If you assume the hash function as block box with no known preimage attack, then you can do the following to get a "more secure" hash:

• You have a message $m$ and a hash function $h(\cdot)$, and you want to extend the hash length by factor $k$.
• Assuming the hash function as block box, you don't change anything if you add a fixed prefix or suffix to the input string.
• However, if the prefix or suffix is different, you will get a random different output.
• Therefore if you have e.g. $h_0=h(m|0)$ and $h_1=(m|1)$, it should be even harder to find a common preimage $m$ than for a single hash function. But I have no idea how much harder it actually gets. But if you assume a random oracle for the hash function, and find a preimage for $h(m)$ after testing $x$ values in average, the common preimage should be found after testing $x^2$ values.

This leaves us with this formula (the suffix number inside the hash functions should be fixed size bitstrings):
$h'(m):=h(m|1)\,|\,h(m|2)\,|\,...\,|\,h(m|k)$

Finding a preimage or a collision then is not reduced to finding a match for a single input to the hash function but to several.

Answer 2

What you want is a PRF. For example, the one described in the TLS 1.2 RFC, which is defined as follows:

P_hash(secret, seed) = HMAC_hash(secret, A(1) + seed) +
                             HMAC_hash(secret, A(2) + seed) +
                             HMAC_hash(secret, A(3) + seed) + ...

where + indicates concatenation.

A() is defined as:

    A(0) = seed
    A(i) = HMAC_hash(secret, A(i-1))

P_hash can be iterated as many times as necessary to produce the
required quantity of data.  For example, if P_SHA256 is being used to
create 80 bytes of data, it will have to be iterated three times
(through A(3)), creating 96 bytes of output data; the last 16 bytes
of the final iteration will then be discarded, leaving 80 bytes of
output data.

This is built on HMAC, which can be used with any hash function of your choice.
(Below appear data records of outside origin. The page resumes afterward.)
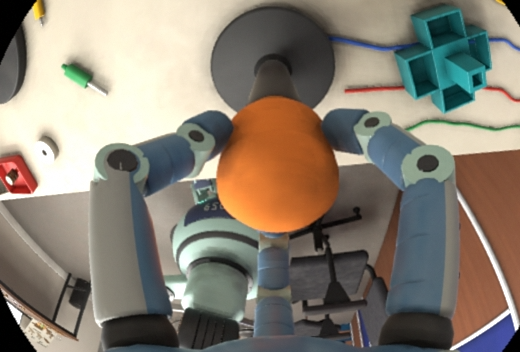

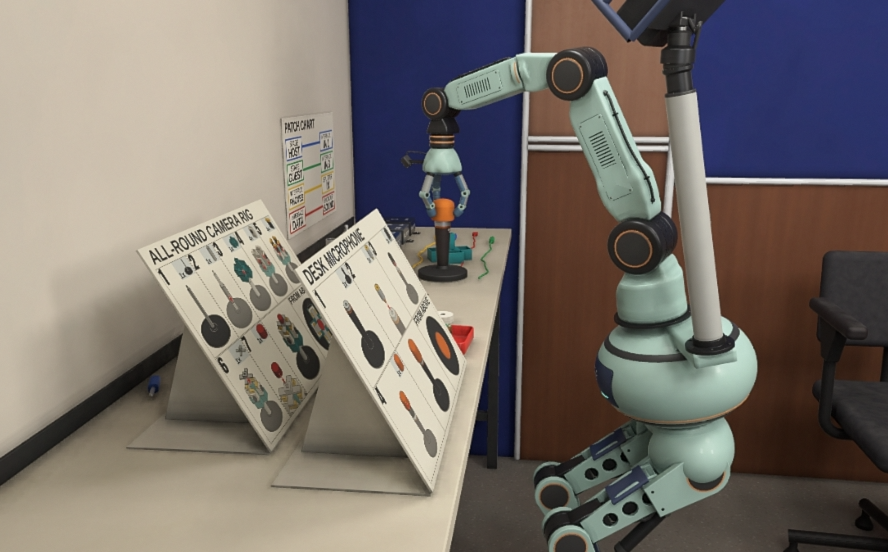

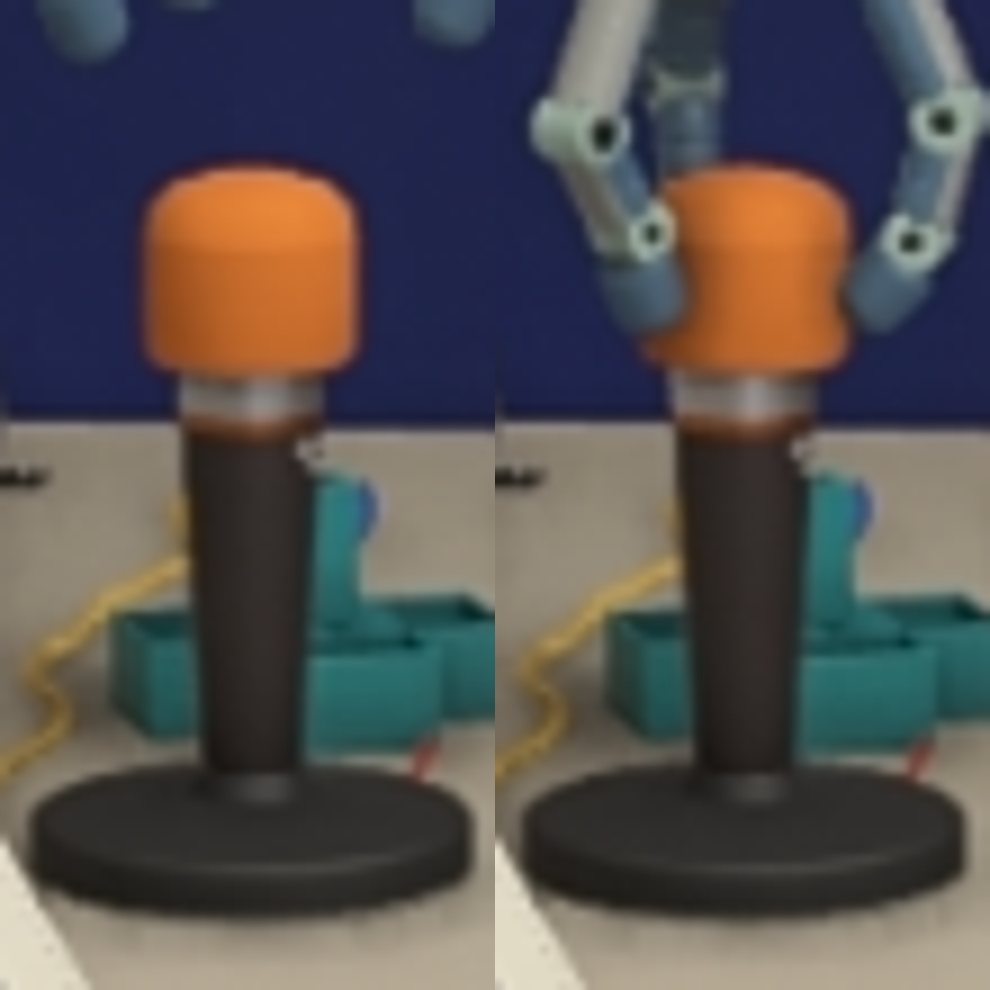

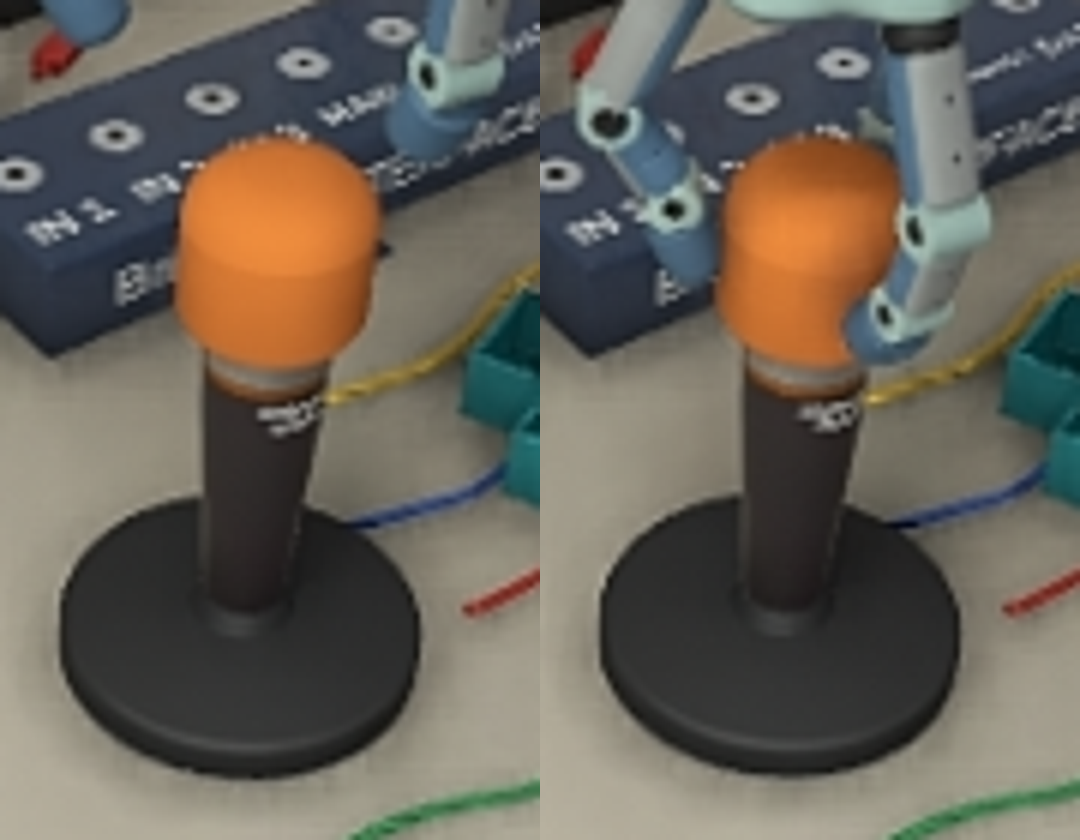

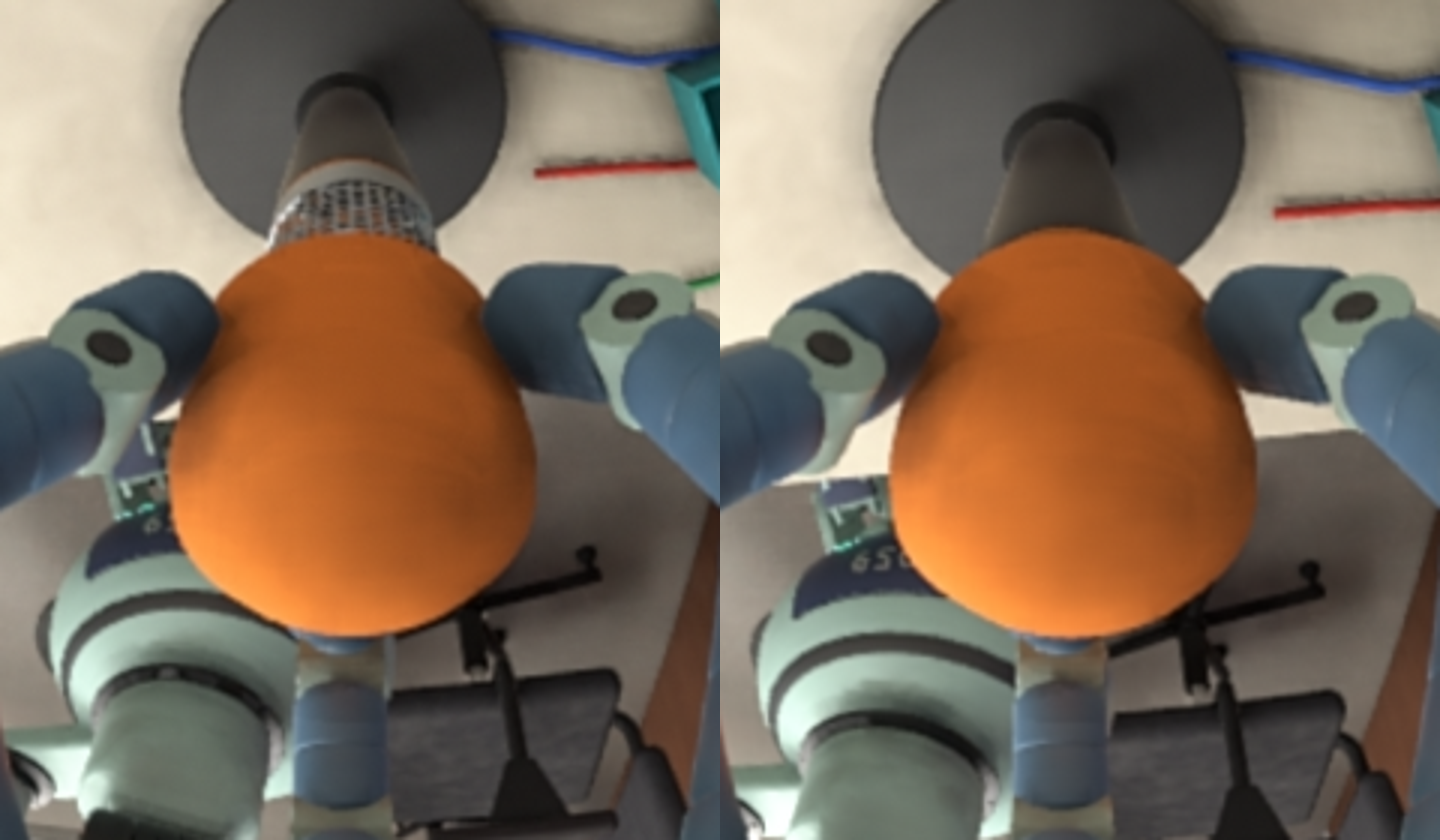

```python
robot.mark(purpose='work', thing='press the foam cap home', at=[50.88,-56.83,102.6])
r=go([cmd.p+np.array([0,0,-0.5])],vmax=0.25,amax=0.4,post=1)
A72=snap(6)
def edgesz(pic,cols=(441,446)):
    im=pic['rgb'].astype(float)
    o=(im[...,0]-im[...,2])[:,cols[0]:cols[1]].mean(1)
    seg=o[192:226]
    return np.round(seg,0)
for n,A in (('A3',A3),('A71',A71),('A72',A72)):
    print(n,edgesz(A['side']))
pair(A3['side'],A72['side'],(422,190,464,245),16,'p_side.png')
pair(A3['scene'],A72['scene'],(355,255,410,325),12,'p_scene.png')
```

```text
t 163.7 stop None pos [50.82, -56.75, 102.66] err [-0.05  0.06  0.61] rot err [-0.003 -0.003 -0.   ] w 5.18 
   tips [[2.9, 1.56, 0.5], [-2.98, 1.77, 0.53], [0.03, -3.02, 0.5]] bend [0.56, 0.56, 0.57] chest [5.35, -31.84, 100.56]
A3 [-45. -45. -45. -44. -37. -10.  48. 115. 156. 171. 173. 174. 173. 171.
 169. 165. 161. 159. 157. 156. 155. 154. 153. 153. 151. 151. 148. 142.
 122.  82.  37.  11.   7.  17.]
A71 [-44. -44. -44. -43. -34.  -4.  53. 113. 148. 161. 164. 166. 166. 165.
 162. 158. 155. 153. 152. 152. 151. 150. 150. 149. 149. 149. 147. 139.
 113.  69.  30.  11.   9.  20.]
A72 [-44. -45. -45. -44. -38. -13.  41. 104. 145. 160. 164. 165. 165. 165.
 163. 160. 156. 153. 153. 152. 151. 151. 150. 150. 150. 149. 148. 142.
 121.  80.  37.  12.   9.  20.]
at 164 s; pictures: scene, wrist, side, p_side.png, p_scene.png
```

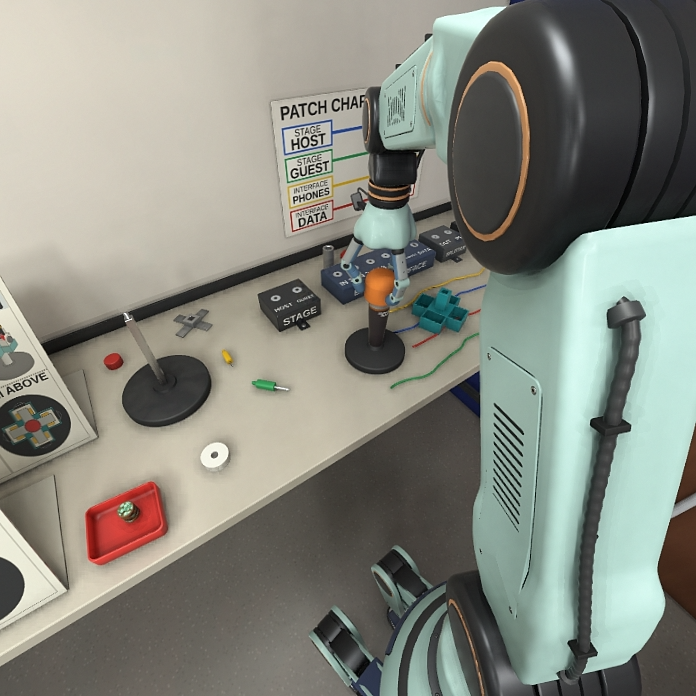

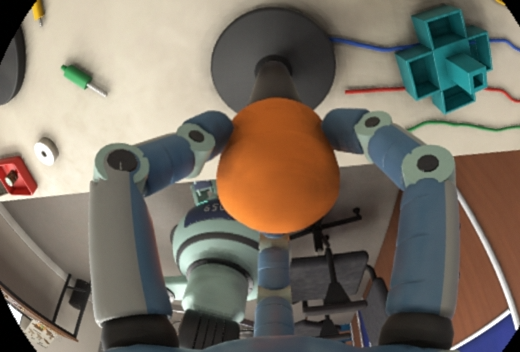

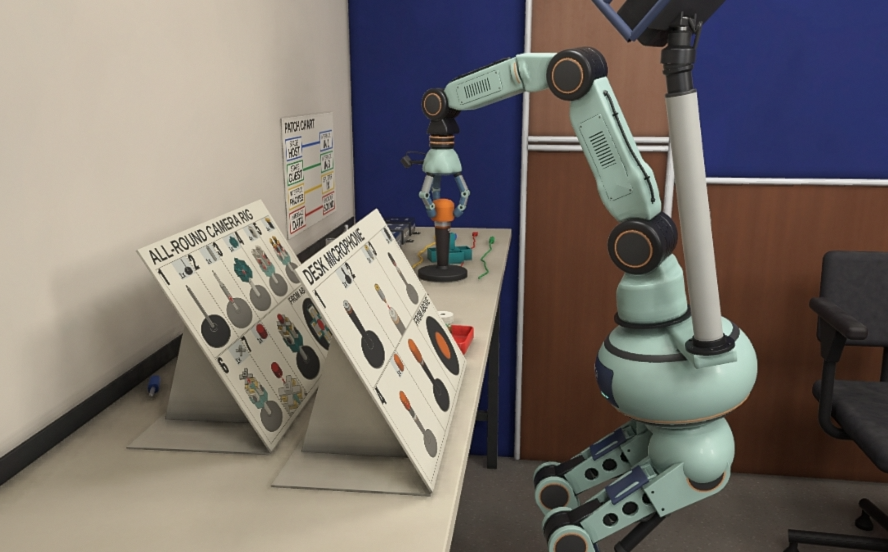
As described above, the result of the procedure is truncated after a sufficient amount of data has been generated, leaving the desired number of bytes as output.

Answer 3

If you believe it's ready for prime time, you could use Keccak, which provides as much output as you care to have.

Answer 4

If you just want long identifiers you could do $s = h(m) | h(h(m)) | \ldots$ and that's pretty fast for most uses (probably barring some embedded applications) but of course it's not as good as the hypothetical SHA4096 because each appended block is an "echo" of the previous one. In this case for $s=s_1 | s_2 | \ldots$ finding $s_a$ gives you $s_{a+1}, \ldots, s_n$

I think the best way to do this is by combining multiple hash functions (you'll notice that question has no accepted answer) or by using a hardcore predicate to extend your output by 1 bit at a time:

$$s=H(m, n) : h(m) | b(m_1), \ldots, b(m_n)$$

For a quick-and-dirty solution (this may be wrong - see below) let's consider a family of functions $h_1, h_2, ... \in h$, assuming the differences between them isn't just the point of truncation (as is the case with SHA256 and SHA512), and that all of them are as secure as the most secure function, output

$$s = h_1(m) | h_2(m) | \ldots$$

If $m$ is long enough you could split it up in parts and use $m_n$ for each $h_n$, but this also affects brute-force time, because the adversary now can use recovered pieces as "hints" to aid him in finding the others.

tl;dr: If we were to treat hash functions as black-boxes, for any fixed-length hash function I think your question boils down to combining a number of them.